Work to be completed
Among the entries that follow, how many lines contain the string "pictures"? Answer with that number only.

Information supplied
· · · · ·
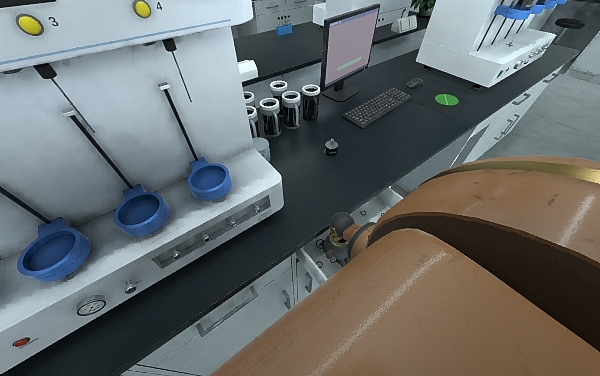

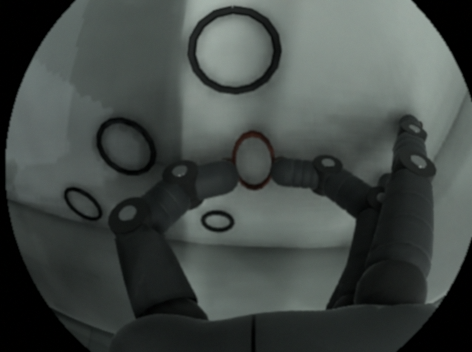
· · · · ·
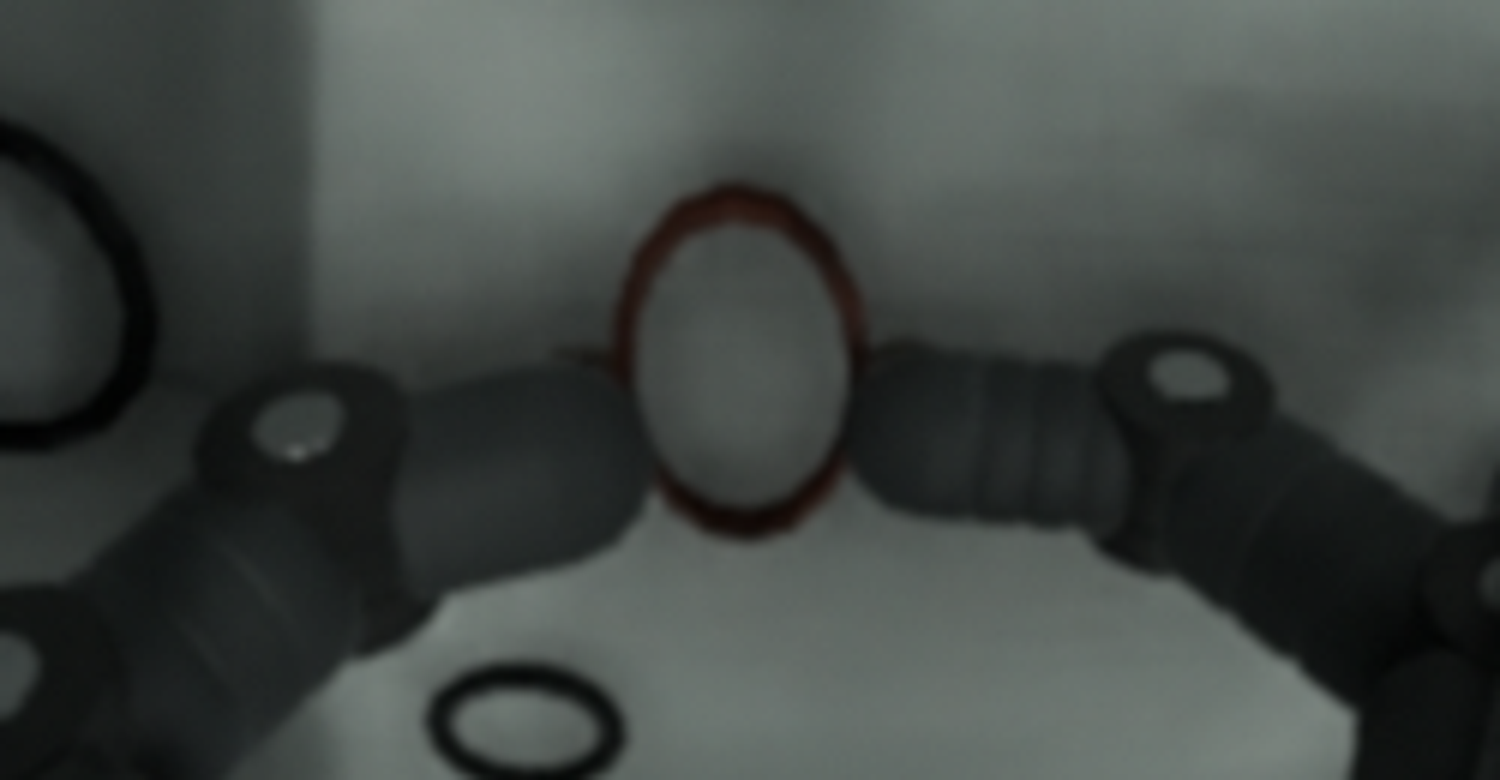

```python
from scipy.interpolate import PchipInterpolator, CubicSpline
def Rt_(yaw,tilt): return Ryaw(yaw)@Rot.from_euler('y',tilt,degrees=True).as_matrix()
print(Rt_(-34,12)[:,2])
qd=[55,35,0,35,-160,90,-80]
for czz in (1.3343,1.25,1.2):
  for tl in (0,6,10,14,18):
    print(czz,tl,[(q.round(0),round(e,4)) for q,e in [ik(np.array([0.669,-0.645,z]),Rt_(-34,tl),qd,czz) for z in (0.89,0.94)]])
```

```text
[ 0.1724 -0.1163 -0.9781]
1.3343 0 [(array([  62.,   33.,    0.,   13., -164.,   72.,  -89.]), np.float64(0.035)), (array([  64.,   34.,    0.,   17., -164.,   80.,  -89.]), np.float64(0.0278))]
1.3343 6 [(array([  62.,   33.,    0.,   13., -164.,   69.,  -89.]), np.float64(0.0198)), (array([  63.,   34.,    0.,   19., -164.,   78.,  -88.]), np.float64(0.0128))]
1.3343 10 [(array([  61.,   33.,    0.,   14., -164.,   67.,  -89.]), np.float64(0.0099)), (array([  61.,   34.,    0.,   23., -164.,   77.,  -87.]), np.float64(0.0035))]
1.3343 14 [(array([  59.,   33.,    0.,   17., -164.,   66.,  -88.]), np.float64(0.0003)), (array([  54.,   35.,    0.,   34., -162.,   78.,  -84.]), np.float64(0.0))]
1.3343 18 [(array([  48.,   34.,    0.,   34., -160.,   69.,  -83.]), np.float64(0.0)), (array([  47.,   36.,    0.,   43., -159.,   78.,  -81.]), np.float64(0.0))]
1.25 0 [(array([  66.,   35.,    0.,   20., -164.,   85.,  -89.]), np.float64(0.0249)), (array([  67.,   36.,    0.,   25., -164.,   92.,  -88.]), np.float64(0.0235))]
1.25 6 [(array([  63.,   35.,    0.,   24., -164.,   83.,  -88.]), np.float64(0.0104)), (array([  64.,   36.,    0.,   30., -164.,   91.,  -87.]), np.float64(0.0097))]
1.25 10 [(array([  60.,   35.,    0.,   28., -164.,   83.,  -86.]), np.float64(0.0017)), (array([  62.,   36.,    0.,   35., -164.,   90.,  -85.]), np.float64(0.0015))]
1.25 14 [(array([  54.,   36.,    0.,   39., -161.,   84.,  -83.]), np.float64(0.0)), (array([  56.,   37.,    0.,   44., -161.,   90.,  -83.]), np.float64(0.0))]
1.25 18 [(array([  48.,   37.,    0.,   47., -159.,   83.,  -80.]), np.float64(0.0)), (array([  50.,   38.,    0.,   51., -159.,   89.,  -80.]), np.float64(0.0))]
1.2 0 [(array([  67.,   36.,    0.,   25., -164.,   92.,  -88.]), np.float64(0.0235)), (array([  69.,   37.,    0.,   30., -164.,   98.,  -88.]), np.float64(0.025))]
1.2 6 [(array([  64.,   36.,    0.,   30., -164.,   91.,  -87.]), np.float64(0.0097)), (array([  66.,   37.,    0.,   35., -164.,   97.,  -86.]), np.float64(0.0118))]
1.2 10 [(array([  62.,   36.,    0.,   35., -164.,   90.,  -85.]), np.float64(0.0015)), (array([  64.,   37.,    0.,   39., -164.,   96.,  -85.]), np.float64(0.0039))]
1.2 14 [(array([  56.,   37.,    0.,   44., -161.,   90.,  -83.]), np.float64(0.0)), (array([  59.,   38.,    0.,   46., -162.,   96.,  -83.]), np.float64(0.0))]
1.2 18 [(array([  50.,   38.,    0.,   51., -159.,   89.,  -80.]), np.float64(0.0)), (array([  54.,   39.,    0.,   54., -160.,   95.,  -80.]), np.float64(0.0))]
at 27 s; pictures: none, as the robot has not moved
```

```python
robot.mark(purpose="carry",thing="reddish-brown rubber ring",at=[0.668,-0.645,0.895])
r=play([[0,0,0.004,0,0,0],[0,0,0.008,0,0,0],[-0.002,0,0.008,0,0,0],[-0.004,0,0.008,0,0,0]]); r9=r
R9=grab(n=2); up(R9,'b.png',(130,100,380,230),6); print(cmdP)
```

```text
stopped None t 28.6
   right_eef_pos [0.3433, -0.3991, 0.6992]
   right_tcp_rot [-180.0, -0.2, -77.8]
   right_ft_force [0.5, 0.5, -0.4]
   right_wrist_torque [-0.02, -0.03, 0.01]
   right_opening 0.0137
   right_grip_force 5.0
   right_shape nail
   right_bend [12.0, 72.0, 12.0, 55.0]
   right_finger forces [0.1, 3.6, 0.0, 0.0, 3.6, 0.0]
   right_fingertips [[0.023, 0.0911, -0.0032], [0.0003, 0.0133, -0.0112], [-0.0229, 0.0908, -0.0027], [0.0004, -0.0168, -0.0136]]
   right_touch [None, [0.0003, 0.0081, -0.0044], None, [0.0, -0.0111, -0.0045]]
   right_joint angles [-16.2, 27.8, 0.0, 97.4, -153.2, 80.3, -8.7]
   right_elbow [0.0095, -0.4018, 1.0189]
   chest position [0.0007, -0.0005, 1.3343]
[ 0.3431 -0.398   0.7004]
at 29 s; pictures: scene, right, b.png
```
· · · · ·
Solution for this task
2